Why Join Us? We are looking for talented and high-motivated individuals who demonstrate a natural desire to support the meaningful work of community oncologists and the patients we serve.

Job Description:

Position Overview:

Under the direct supervision of the Research Quality Systems Manager (The CHC) the Research Quality Auditor will work collaboratively with all roles interacting with clinical trials to proactively ensure compliance with Good Clinical Practice, regulatory requirements, quality standards, and best practices throughout the lifecycle of clinical trials.

This schedule for this role is Monday to Friday working 7:30am to 5:00pm (40 hrs/wk).

Desired/Required Qualifications:

Education:

• Bachelor’s degree or higher

Experience:

• At least 1-2 year experience in a clinical research setting.

• Demonstrated knowledge of current GCP, FDA regulations, ICH guidelines, and clinical trial quality assurance auditing techniques

• Experience with clinical research FDA inspections highly preferred

• Clinical trial quality or auditing experience highly preferred

• Clinical study coordinator or clinical study sponsor experience preferred

• Clinical oncology research preferred.

Primary Duties and Responsibilities

1. Provide expertise on current clinical trial regulations, requirements, and guidance from FDA, ICH, and other relevant regulatory authorities

2. Ensure compliance with all applicable federal, state, and institutional regulations governing research activities

3. Monitor changes in relevant regulations and implement updates to institutional policies and procedures accordingly

4. Guide staff on compliance-related matters and ensure adherence to established protocols

5. Lead a risk-based approach auditing program that ensures readiness for clinical trial audits at all levels: internal auditing, sponsor audits/oversight visits and FDA audits.
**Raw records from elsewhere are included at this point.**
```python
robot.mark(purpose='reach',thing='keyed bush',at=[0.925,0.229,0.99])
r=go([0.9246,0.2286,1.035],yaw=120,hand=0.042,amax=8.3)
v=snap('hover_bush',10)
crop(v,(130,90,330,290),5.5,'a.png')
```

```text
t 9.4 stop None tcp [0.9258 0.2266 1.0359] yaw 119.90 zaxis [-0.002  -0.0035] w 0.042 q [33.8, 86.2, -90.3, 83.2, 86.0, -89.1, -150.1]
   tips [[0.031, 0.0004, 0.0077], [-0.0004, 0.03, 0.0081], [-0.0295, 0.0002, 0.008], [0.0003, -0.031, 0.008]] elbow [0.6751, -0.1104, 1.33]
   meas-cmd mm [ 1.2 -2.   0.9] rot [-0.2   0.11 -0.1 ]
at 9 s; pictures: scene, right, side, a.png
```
6. Lead support of regulatory inspections, sponsor/CRO audits, and inquiries by attending audits, hosting auditors, preparing documentation and addressing needs and findings

7. Document audit observations and prepare audit reports that detail nonconformities and findings and provide required actions for compliance and draft responses as applicable

8. Conduct routine internal quality assurance inspections to ensure compliance with GCP guidelines, regulatory requirements, site SOPs, and protocols.
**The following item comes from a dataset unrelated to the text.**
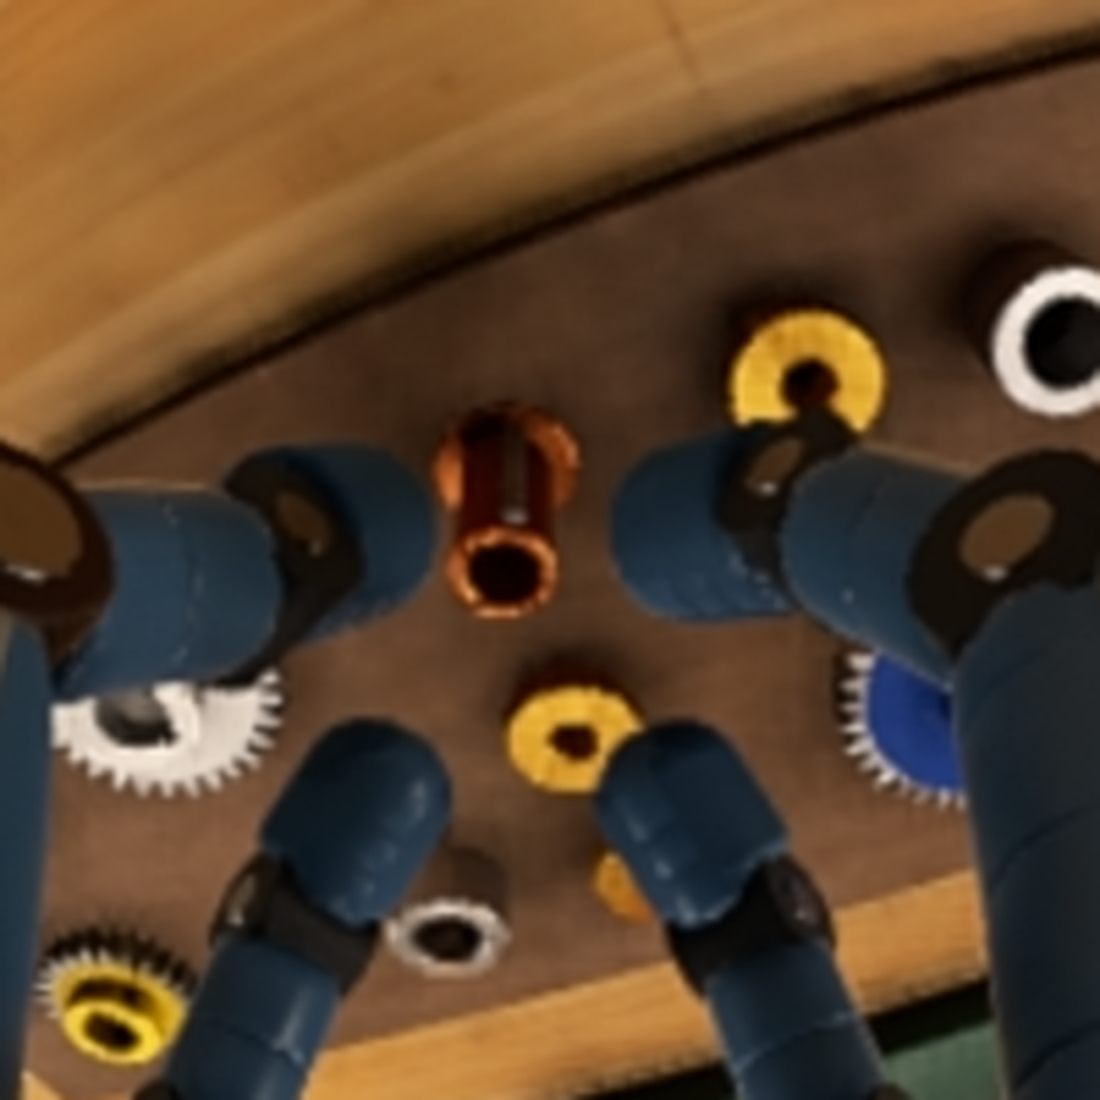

9. Assist in the development, implementation, and maintenance of quality management systems to ensure compliance with regulatory requirements, industry standards, and organization policies

10. Track quality assurance findings and required actions through to resolution, including assisting in Corrective and Preventative Action Plan development and process improvement as applicable.

11. Identify potential risks and vulnerabilities in clinical research processes, systems, and procedures.

12. Participate in on-going process improvement activities and support the development of novel solutions for programmatic improvements.

13. Participate in the development and review of SOPs and work instructions to promote consistency and compliance in clinical research operations.

14. Assist in developing training materials and resources to enhance research staff understanding of practical application of regulatory requirements and best practices.

15. Communicate and interact with peers and other departments in a manner that is viewed as having a positive effect on patient services and The CHC staff morale.

16. Perform other duties as assigned, assist with assigned projects.

17. This employee has access to medical records. The parts of the medical record s/he needs to reference to perform his/her job are as follows: Lab Information System, Pharmacy Information System, Entire Chart/Electronic Medical Record (EMR), and internal and external clinical trial systems and portals.

18. Work collaboratively across department roles to review and document protocol deviations, assist with orientation of new team members, review findings and open action items in monitor visit confirmation and follow up letters; analyze these documents for patterns that may necessitate additional staff training.